Greystone Servicing Corp. Inc. STRONG Primary Servicer Ranking Affirmed; Outlook Stable

  • We affirmed our overall STRONG ranking on Greystone Servicing Corp. Inc. as a commercial mortgage loan primary servicer.
  • Greystone specializes in originating and servicing multifamily and health care loans. Based in Warrenton, Va., it is one of the largest FHA-approved multifamily and health care lenders and a leading lender and servicer of government sponsored enterprise (GSE) loans.
  • The outlook is stable.
CENTENNIAL (S&P Global Ratings) Feb. 5, 2019--S&P Global Ratings today 
affirmed its STRONG ranking on Greystone Servicing Corp. Inc. as a commercial 
mortgage loan primary servicer. The outlook is stable.

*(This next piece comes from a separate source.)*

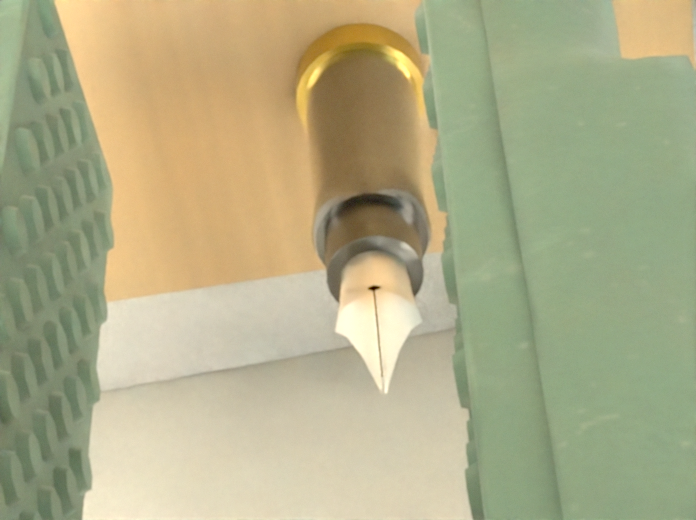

Our ranking on Greystone reflects the servicer's:
  • Strong Fannie Mae, Freddie Mac, and Federal Housing Administration (FHA) origination platform, which fuels servicing volume;
  • Effective asset management structure, based on unique portfolio requirements;
  • Controlled growth and successful track record in servicing agency lender clients and borrowers;
  • Effective internal control environment;
  • Experienced and tenured management team and staff; and
  • Limited portfolio diversity in terms of property type (87% of unpaid principal balance [UPB] is multifamily) and investor type (95% of UPB is from government sponsored/insured enterprises).

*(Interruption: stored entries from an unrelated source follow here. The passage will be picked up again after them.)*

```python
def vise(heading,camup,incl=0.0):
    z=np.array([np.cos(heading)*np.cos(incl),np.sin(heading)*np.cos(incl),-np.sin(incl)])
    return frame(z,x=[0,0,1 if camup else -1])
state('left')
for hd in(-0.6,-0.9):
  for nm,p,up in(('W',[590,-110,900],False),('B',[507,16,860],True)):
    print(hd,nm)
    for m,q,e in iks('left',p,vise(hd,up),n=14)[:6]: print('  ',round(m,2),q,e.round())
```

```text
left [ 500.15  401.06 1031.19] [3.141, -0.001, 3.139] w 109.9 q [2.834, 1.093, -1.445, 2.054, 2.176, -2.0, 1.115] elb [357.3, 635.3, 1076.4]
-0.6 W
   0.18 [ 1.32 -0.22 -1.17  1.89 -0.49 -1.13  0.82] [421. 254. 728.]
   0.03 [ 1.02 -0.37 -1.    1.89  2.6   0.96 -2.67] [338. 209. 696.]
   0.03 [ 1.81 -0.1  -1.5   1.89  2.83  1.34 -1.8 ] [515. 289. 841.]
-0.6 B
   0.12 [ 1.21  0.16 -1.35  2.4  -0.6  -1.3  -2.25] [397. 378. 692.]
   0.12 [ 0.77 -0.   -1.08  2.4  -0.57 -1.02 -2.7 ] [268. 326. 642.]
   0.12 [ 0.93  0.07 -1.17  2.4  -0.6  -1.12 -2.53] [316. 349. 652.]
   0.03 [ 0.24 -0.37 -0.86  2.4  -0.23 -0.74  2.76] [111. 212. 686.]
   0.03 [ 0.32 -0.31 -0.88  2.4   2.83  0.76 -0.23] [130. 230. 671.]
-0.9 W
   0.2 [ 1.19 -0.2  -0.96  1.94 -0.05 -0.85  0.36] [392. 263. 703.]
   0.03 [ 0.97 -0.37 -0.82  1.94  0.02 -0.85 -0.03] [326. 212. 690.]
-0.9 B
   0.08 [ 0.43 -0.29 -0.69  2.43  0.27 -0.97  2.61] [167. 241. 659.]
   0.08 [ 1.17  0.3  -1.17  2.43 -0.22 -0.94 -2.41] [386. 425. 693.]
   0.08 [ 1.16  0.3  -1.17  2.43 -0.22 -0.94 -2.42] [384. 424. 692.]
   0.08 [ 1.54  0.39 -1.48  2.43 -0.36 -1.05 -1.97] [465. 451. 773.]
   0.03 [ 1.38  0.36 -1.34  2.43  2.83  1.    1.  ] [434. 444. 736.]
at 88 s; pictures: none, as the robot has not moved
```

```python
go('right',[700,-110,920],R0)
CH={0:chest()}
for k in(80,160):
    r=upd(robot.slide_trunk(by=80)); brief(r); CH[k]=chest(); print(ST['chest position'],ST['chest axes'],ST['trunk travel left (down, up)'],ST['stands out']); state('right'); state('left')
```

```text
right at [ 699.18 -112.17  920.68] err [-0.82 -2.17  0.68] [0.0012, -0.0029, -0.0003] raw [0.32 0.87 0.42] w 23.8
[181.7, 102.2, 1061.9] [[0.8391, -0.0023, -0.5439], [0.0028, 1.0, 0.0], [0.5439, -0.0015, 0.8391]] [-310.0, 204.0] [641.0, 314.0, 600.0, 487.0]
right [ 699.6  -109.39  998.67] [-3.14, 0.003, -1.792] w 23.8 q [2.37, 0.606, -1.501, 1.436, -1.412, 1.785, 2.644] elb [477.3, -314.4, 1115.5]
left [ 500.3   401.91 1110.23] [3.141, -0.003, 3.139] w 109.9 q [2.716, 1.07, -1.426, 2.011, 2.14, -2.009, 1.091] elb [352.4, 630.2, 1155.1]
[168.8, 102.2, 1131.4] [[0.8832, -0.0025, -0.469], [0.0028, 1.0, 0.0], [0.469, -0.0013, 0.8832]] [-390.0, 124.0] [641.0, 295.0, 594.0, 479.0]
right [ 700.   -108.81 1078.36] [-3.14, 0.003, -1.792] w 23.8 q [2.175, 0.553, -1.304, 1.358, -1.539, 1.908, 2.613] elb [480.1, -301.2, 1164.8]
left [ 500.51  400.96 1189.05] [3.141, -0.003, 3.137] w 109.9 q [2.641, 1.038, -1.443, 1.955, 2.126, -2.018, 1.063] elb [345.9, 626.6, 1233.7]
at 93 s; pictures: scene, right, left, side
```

Since our prior review in September 2017, the following changes or 
developments have occurred:
  • Greystone hired a new Senior Manager over Investor Accounting and a new Assistant Manager in Loan Administration – Insurance.

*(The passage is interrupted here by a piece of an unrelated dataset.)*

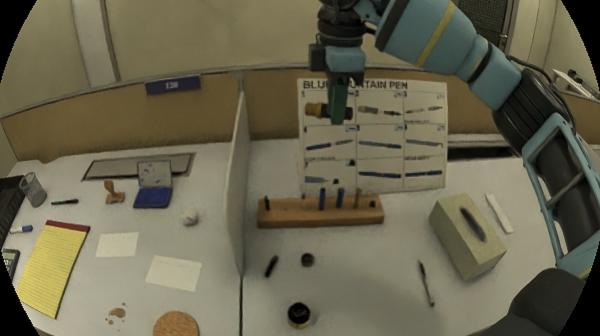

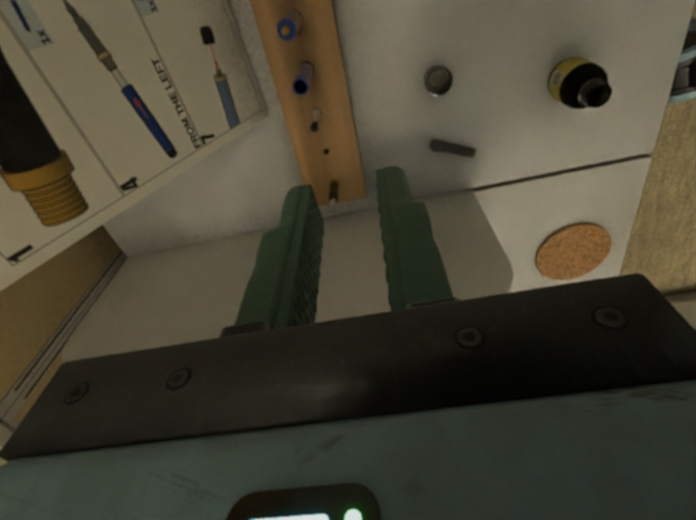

  • The servicer promoted two senior analysts to Assistant Managers, FM Asset Management, which includes Fannie Mae, Freddie Mac, and pension fund asset management functions.
  • Greystone was ranked the largest U.S. Department of Housing and Urban Development (HUD) multifamily lender for firm commitments for fiscal 2018, along with its affiliates.
  • Greystone purchased, developed, and implemented Microsoft Dynamics 365 for workflow, customer relationship management, and asset management functions.
  • The servicer significantly increased insurance staff to handle its larger loan volume.
  • The servicer started processing closing tax and insurance analysis for Fannie Mae and Freddie Mac Affordable and conventional products.
The outlook is stable. Greystone continues to specialize in loans 
predominantly backed by multifamily and health care properties, and it remains 
largely focused in GSE (Fannie Mae and Freddie Mac) and government-insured 
(FHA, Ginnie Mae, and USDA) loan products. We believe Greystone's growth plans 
are reasonable, and we expect the servicer will continue to enjoy the strong 
corporate support historically provided by its affiliates to enhance its 
ability to administer its portfolio in accordance with generally accepted 
servicing practices.

The financial position is SUFFICIENT.